We agree on many things, Jolly: the "peace process" was a sham from the start, and has for years been non-existent; Israeli policy is one of ethnic cleansing and apartheid; the expulsions, demolitions and confiscations constitute war crimes. And the way the deck is stacked, two-party negotiations, even if restarted, will never yield a just peace.
Jeff Halper does a good job, in his first eight paragraphs, of outlining how the peace process has only made things worse. Halper is on the ground, he's a humanitarian and an activist, and it's clear he's a guy I'd happily have a beer with. But in his final 14 paragraphs, he demonstrates that politically he's an idiot:
"When new paradigms of genuine justice emerge from the chaos?" Fuck off, Jeff. Oooh, the Israelis won't accept our fundamental demand that we govern ourselves? Let's just change our goal to demanding that pie fall from the sky. And to achieve that, let's scrap the one imperfect instrument we have at our disposal and hope that something better magically emerges. Is Halper really putting his hopes on "some other alternative yet to be formulated?" Does he expect Palestinians to rally around that aspiration? Do you?
Hey, a single democratic state in which Jews and Arabs live in peace and harmony works for me. The concept also worked for Theodor Herzl, father of Zionism, back in the 1890s. Unfortunately, that's not been the direction things have headed for the past 60-plus years -- and Israelis show little appetite for the concept now.
You seem to be taking Bargouthi literally, that he thinks the single state is a practical possibility. I see it as a brilliant reductio ad absurdum: "We have the universal right to govern ourselves; if we cannot do it in a separate state (if our land is part of Israel) then we must exercise that right within Israel. And you don't really want that, because we're getting close to population parity." That threat is what brought Ulster Protestants to the power-sharing bargaining table.
So yeah, the idea of a single state is an excellent bargaining chip, as you negotiate partition. But nobody should think, as you appear to do, that two communities with a deep history of grievance and hatred can be brought together more easily than a border can be drawn between them.
The "two-state solution" has supporters in both Israeli and Palestinian camps; the single state has none -- unless you count the settlers and the extremists who believe all of it should belong to the Arabs or all should belong to the Jews.
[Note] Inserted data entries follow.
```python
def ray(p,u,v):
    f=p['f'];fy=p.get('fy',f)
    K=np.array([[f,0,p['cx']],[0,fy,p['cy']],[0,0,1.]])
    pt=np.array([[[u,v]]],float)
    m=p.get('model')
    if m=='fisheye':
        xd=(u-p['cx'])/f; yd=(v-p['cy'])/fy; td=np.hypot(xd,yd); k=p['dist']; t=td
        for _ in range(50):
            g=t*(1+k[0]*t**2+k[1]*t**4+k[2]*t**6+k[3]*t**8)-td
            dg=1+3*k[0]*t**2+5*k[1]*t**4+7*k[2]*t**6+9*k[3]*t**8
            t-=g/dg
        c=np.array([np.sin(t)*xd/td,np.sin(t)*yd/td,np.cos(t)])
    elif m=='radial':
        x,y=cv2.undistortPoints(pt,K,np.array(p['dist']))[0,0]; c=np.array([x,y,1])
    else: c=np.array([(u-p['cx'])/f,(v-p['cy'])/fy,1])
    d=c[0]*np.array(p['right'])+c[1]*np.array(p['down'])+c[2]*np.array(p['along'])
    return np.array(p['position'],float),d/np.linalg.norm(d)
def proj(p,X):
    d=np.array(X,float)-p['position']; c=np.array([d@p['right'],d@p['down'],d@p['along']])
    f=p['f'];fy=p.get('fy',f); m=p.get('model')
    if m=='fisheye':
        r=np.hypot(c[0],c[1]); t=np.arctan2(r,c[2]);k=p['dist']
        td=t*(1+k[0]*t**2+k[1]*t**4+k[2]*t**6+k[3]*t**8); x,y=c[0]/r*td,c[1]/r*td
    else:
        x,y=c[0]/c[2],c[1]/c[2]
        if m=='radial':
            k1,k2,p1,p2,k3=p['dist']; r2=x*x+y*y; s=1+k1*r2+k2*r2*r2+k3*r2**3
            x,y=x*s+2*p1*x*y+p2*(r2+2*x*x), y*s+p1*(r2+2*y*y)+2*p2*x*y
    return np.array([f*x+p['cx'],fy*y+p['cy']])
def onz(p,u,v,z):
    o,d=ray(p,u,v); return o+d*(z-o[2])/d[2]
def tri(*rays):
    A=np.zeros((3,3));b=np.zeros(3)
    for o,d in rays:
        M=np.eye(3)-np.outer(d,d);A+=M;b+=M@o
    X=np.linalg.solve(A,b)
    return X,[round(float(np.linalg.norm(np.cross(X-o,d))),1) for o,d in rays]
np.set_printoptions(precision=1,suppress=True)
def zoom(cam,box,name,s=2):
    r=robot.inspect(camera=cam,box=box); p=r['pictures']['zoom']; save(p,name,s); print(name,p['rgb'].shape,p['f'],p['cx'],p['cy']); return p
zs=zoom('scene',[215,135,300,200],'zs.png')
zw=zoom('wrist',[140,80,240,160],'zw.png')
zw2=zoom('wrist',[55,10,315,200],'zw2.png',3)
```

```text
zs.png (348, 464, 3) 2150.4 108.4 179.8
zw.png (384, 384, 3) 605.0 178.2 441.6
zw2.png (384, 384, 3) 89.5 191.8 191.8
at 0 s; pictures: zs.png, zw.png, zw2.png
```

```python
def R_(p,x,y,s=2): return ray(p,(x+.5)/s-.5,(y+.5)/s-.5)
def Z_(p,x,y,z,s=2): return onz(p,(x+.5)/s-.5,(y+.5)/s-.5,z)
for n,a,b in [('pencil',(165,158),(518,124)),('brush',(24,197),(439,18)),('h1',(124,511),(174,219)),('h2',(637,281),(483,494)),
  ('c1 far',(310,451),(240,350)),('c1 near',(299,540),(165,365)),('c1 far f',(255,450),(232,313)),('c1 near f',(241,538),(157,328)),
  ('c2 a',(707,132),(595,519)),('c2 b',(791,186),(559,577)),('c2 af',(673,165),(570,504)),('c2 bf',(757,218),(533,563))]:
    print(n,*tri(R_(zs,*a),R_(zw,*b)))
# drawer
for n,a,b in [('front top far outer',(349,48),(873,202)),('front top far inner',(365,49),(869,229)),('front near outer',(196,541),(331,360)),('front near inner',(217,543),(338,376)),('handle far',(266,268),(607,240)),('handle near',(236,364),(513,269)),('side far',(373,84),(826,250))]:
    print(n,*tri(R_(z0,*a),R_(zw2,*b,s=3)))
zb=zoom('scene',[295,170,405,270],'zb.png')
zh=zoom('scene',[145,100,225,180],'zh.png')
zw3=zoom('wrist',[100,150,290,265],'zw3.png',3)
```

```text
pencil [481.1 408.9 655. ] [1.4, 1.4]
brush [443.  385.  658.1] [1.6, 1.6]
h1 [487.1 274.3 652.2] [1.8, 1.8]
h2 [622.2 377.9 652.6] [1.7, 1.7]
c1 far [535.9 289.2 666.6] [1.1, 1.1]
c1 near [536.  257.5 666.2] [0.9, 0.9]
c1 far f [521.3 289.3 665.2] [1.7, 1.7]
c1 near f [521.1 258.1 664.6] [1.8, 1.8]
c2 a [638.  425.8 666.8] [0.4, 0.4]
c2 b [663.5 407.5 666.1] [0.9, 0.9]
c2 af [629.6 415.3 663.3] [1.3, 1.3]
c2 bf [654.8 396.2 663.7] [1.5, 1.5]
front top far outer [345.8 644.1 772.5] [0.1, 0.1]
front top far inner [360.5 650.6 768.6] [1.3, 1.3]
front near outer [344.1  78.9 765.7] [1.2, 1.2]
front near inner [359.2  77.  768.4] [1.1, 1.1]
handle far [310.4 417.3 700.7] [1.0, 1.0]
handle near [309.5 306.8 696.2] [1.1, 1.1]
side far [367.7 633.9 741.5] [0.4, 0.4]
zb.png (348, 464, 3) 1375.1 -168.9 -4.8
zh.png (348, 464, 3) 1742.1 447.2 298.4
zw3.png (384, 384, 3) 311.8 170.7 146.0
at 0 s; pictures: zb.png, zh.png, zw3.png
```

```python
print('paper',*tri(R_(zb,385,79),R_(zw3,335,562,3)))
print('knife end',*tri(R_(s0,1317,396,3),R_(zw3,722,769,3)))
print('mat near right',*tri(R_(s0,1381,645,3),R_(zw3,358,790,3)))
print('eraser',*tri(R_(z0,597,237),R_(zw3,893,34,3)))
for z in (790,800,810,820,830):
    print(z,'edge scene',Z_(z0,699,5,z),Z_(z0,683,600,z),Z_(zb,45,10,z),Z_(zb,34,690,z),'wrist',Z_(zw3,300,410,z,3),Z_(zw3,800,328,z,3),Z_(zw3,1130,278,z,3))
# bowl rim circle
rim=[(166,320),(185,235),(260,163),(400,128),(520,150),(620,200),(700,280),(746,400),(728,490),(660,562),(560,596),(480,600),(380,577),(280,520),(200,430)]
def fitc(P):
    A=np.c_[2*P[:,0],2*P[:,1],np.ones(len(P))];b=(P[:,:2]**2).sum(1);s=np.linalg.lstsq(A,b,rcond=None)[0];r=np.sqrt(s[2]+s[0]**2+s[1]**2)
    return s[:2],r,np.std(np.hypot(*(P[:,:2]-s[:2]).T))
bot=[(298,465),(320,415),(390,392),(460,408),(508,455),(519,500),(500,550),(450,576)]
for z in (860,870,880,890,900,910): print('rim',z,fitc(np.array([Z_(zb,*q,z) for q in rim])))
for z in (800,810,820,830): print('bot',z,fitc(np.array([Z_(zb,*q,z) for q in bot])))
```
I hope and believe they total less than a majority of either side.
I'm by instinct a radical, so I appreciate the impulse, when the status quo is totally broken, to sweep all the pieces off the board and restart from scratch. But statehood and borders, security and monetary arrangements, while necessary, have never been the core of the Israeli-Palestinian conflict.
It's the occupation. The absolute iniquity of one group of people ruling another against their will, and doing so for generation after generation. And that's why a Palestinian state is a pressing, immediate need. Once they rule their own lives and land, the Pals can think about mutually beneficial arrangements with all their neighbors, including Israel. But making an ultimate modus vivendi part of the initial bargaining is simply guaranteeing failure.
The Palestinians lack any clout to even negotiate with Israel, and the U.S. has increasingly revealed itself as less than a good-faith mediator. It's long past time for the rest of the world to bring pressure to bear on Israel. Boycotts, disinvestment, trade embargos, whatever it takes; a change in policy will never arise on its own from within Israeli society.
The Middle East is going to remain a deadly tinderbox until there is a just end to the occupation. Most western countries are still reluctant to acknowledge this, but it's a fact that is not going away.
It's Sold out!--
http://www.onestateconference.org/
Like I said, it's an idea that occurred to Herzl in the 1890s. Not much market for it today.